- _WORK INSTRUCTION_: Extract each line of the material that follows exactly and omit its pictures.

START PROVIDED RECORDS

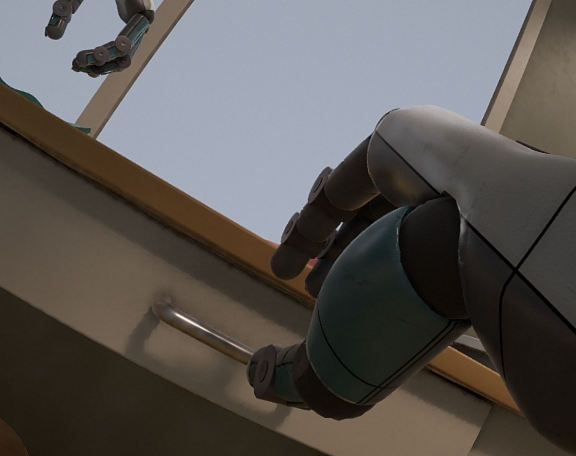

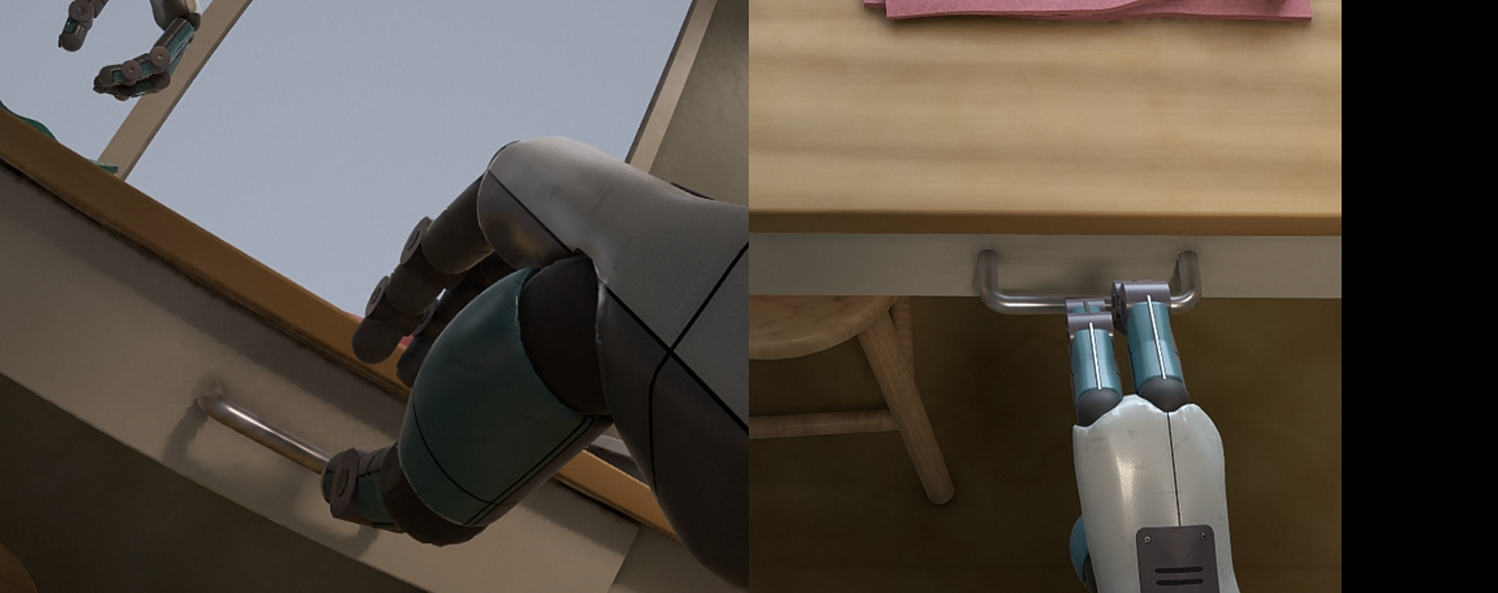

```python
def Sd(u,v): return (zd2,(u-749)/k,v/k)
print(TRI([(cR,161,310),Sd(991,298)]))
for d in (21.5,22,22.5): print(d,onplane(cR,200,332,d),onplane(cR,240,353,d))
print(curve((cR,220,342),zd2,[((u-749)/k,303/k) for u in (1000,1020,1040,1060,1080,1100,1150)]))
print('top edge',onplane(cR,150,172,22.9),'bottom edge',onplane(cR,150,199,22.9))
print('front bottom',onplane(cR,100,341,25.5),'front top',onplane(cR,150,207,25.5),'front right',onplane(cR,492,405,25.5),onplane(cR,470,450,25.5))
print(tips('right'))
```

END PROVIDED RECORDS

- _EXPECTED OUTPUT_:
```python
def Sd(u,v): return (zd2,(u-749)/k,v/k)
print(TRI([(cR,161,310),Sd(991,298)]))
for d in (21.5,22,22.5): print(d,onplane(cR,200,332,d),onplane(cR,240,353,d))
print(curve((cR,220,342),zd2,[((u-749)/k,303/k) for u in (1000,1020,1040,1060,1080,1100,1150)]))
print('top edge',onplane(cR,150,172,22.9),'bottom edge',onplane(cR,150,199,22.9))
print('front bottom',onplane(cR,100,341,25.5),'front top',onplane(cR,150,207,25.5),'front right',onplane(cR,492,405,25.5),onplane(cR,470,450,25.5))
print(tips('right'))
```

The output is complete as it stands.